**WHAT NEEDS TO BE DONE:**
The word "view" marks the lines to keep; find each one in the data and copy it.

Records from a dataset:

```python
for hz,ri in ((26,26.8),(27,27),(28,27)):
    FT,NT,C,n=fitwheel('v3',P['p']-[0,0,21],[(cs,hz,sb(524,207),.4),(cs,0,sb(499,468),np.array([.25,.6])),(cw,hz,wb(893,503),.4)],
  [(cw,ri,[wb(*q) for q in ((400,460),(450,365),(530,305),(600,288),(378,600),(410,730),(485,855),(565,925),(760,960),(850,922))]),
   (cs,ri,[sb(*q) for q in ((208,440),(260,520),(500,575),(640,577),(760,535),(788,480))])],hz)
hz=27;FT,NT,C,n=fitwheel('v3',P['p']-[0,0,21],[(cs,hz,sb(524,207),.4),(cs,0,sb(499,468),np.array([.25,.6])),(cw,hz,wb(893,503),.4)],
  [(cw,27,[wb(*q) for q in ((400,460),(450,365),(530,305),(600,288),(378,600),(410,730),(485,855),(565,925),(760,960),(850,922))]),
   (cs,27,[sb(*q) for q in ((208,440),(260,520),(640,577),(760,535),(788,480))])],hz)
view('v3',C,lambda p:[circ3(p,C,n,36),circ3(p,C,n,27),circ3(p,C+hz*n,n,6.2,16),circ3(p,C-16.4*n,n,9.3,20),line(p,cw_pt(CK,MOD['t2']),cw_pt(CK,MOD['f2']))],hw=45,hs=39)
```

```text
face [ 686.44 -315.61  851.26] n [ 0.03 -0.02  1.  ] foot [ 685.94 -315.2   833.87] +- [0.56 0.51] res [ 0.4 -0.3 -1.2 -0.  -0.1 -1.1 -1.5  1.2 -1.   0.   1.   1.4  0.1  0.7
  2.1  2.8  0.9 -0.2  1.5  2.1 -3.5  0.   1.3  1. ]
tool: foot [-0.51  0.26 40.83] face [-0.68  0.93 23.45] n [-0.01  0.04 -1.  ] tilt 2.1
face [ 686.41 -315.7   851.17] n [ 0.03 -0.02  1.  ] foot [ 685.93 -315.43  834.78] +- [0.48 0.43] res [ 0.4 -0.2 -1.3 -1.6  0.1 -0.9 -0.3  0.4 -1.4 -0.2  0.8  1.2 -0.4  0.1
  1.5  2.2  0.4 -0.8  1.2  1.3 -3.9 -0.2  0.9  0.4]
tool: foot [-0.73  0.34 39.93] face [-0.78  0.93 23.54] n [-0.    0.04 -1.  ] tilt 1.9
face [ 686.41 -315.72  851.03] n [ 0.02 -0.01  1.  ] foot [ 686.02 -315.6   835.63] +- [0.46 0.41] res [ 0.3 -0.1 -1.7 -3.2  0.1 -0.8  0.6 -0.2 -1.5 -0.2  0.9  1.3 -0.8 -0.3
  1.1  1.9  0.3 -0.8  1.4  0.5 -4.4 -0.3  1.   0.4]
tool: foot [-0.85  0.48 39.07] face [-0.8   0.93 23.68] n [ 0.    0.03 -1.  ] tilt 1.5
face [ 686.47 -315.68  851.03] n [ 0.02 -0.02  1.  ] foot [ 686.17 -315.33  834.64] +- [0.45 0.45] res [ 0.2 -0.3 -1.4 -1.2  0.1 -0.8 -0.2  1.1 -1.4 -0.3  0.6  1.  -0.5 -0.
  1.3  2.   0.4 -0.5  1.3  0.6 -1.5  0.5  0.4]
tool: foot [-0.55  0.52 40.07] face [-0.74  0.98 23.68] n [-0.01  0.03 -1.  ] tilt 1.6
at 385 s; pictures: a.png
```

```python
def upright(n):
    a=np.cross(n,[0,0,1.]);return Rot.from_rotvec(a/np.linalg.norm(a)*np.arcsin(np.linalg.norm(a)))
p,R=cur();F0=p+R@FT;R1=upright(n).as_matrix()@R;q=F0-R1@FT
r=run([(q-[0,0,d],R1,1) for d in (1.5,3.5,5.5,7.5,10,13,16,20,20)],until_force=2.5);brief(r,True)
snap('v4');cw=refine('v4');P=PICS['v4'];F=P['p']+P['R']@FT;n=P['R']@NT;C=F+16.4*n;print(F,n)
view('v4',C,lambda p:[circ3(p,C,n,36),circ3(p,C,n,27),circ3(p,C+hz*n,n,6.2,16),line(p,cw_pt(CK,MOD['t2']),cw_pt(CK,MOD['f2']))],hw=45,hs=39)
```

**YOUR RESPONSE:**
view('v3',C,lambda p:[circ3(p,C,n,36),circ3(p,C,n,27),circ3(p,C+hz*n,n,6.2,16),circ3(p,C-16.4*n,n,9.3,20),line(p,cw_pt(CK,MOD['t2']),cw_pt(CK,MOD['f2']))],hw=45,hs=39)
view('v4',C,lambda p:[circ3(p,C,n,36),circ3(p,C,n,27),circ3(p,C+hz*n,n,6.2,16),line(p,cw_pt(CK,MOD['t2']),cw_pt(CK,MOD['f2']))],hw=45,hs=39)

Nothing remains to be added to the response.